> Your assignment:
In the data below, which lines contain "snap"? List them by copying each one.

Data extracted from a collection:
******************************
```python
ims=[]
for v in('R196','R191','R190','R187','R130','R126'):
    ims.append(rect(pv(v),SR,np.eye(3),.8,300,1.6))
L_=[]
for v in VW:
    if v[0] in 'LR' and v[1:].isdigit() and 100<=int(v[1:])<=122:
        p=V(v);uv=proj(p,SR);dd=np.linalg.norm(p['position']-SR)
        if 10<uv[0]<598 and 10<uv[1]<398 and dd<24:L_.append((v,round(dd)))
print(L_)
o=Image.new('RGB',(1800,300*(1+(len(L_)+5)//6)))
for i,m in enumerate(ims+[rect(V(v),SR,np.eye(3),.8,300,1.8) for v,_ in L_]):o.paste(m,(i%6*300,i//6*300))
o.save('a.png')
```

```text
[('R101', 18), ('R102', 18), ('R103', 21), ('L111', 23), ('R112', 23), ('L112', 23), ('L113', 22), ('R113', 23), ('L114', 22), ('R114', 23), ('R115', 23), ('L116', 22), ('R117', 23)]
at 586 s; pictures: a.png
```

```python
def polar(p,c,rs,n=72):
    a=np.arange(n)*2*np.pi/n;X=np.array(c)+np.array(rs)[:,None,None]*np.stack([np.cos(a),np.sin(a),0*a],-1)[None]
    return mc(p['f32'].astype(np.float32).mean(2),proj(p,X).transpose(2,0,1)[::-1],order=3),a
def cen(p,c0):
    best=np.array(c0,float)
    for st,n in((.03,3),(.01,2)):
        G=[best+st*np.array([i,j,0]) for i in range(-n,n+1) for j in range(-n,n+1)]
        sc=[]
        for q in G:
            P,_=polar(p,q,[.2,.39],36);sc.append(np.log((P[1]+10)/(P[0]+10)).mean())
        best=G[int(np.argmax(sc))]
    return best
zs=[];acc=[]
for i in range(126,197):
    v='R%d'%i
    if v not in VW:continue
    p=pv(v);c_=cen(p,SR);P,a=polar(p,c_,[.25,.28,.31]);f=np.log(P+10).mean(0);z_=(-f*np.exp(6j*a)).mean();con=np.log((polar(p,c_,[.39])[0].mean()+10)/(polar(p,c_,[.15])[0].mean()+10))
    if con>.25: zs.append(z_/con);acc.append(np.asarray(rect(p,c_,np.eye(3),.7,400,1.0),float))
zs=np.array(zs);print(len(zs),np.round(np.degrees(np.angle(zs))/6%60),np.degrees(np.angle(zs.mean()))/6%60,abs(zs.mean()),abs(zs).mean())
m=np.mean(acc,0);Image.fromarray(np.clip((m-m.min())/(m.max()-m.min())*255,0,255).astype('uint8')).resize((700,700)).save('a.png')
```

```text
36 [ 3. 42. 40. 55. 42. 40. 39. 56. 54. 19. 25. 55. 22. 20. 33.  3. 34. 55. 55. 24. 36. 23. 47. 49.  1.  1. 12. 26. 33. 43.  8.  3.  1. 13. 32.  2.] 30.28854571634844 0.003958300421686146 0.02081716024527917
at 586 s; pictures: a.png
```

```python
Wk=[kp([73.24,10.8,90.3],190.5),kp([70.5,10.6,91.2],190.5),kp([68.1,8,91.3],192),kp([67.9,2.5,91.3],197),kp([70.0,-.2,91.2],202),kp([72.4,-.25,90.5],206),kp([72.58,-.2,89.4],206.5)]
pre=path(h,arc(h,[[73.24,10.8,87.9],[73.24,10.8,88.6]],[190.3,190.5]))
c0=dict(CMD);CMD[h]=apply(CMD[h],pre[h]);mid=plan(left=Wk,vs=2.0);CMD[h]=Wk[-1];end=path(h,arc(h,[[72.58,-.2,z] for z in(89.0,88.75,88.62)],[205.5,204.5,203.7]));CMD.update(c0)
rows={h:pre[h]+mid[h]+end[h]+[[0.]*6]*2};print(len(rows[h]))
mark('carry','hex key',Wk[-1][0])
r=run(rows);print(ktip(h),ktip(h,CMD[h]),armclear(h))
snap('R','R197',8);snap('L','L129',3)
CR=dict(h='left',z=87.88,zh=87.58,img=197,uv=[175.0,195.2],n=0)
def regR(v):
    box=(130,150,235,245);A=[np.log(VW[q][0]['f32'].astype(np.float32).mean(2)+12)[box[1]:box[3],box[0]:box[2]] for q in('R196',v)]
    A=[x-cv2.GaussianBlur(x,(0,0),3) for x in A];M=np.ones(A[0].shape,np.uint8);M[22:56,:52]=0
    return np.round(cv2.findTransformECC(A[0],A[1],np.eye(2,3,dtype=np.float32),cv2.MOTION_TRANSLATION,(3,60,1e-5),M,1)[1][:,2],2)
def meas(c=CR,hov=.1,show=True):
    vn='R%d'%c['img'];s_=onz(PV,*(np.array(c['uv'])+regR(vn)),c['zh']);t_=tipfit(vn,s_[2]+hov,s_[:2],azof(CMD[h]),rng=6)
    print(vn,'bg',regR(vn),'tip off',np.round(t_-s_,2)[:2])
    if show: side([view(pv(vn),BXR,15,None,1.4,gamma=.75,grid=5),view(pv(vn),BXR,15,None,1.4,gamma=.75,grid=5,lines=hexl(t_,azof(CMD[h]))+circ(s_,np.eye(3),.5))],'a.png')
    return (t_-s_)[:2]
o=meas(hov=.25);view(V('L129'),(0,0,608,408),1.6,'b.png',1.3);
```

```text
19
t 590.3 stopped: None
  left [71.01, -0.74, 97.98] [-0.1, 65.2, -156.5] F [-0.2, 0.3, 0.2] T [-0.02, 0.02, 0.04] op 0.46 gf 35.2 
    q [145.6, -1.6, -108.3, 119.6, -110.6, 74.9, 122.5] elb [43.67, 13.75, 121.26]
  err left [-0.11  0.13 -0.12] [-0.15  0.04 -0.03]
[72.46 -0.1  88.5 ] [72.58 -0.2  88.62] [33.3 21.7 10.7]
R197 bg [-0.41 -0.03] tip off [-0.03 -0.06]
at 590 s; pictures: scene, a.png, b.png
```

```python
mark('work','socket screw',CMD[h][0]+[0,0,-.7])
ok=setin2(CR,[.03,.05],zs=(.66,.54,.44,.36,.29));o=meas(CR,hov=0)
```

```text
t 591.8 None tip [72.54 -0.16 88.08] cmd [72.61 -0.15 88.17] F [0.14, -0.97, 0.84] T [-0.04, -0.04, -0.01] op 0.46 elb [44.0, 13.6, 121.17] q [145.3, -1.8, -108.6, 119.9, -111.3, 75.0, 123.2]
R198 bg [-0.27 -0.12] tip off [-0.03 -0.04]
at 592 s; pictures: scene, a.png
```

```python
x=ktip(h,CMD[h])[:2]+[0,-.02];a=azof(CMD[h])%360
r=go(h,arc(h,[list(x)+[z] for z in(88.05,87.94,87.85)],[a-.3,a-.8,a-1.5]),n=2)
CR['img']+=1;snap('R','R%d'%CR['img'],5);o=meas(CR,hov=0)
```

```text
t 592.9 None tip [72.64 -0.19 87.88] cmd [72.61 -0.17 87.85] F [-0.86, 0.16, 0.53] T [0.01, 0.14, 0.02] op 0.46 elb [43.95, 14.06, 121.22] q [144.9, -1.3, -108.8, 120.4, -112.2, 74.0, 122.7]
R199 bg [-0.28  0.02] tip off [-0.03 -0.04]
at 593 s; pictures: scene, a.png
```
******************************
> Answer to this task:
snap('R','R197',8);snap('L','L129',3)
CR['img']+=1;snap('R','R%d'%CR['img'],5);o=meas(CR,hov=0)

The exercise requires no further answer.